Objectives To study childhood cancer survival and health outcomes over the last ten years in one Egyptian hospital CCHE (Children’s cancer Hospital 57357 Egypt); determine the variations in survival by demographic, cancer type, and disease severity differences and the reasons behind these variations; and compare childhood cancer survival outcomes with results from England.
Method A retrospective observational cohort study was conducted for children (age 0-18 years) with confirmed cancer diagnosis who presented at CCHE for treatment from 2007 until 2017 and were followed up until July 2018. Confirmed diagnosis of childhood malignancy followed the WHO/ICCC-3 criteria.
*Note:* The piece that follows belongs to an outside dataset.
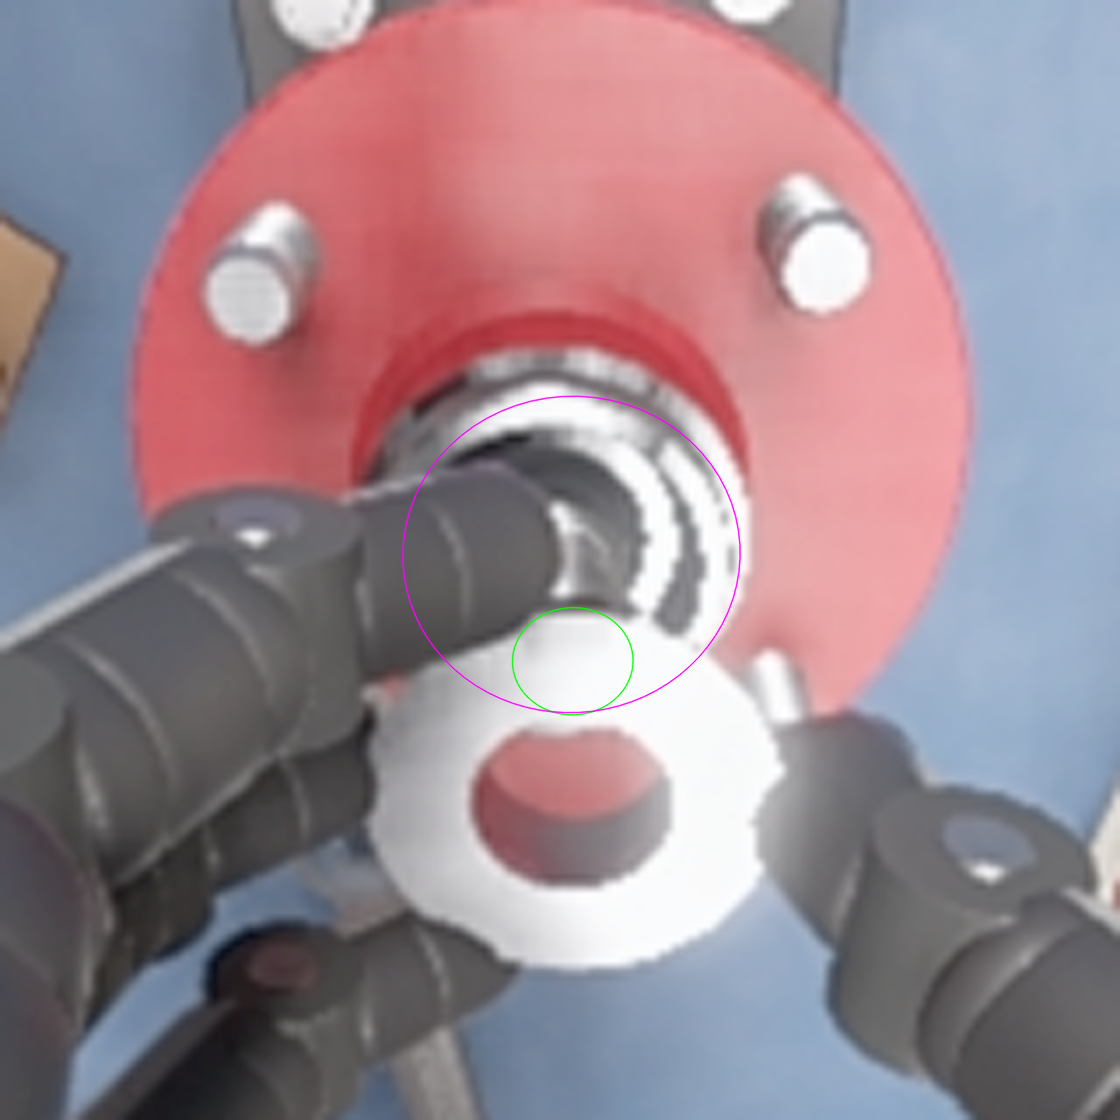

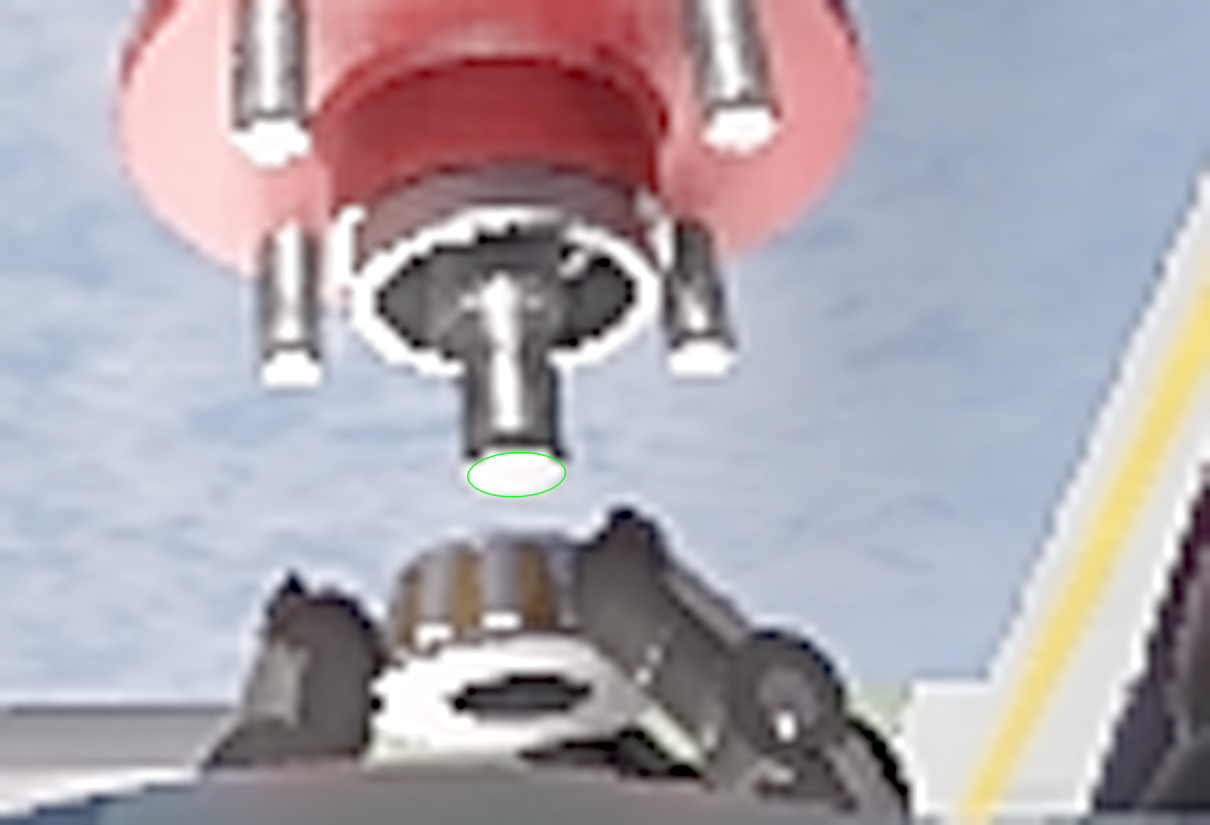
Patients’ demographic data were extracted from hospital-based cancer registry, while disease-related and health outcomes data were extracted from hospital disease-specific registry. Health outcomes included 5-year survival rates, age-standardized mortality rates, and trends in disease relapse/progression. Five-year overall survival was calculated for each childhood cancer type using Kaplan Meier analysis. The 5-year overall survival rates at CCHE were compared to population-based 5-year survival of children with cancer in England [2001–2015]. Comparable survival was defined as < 10% difference and > 10% as inferior survival. Patients’ demographics were described for the full-analysis population, and health outcomes evaluation was done for the evaluable population, based on intention-to-treat analysis.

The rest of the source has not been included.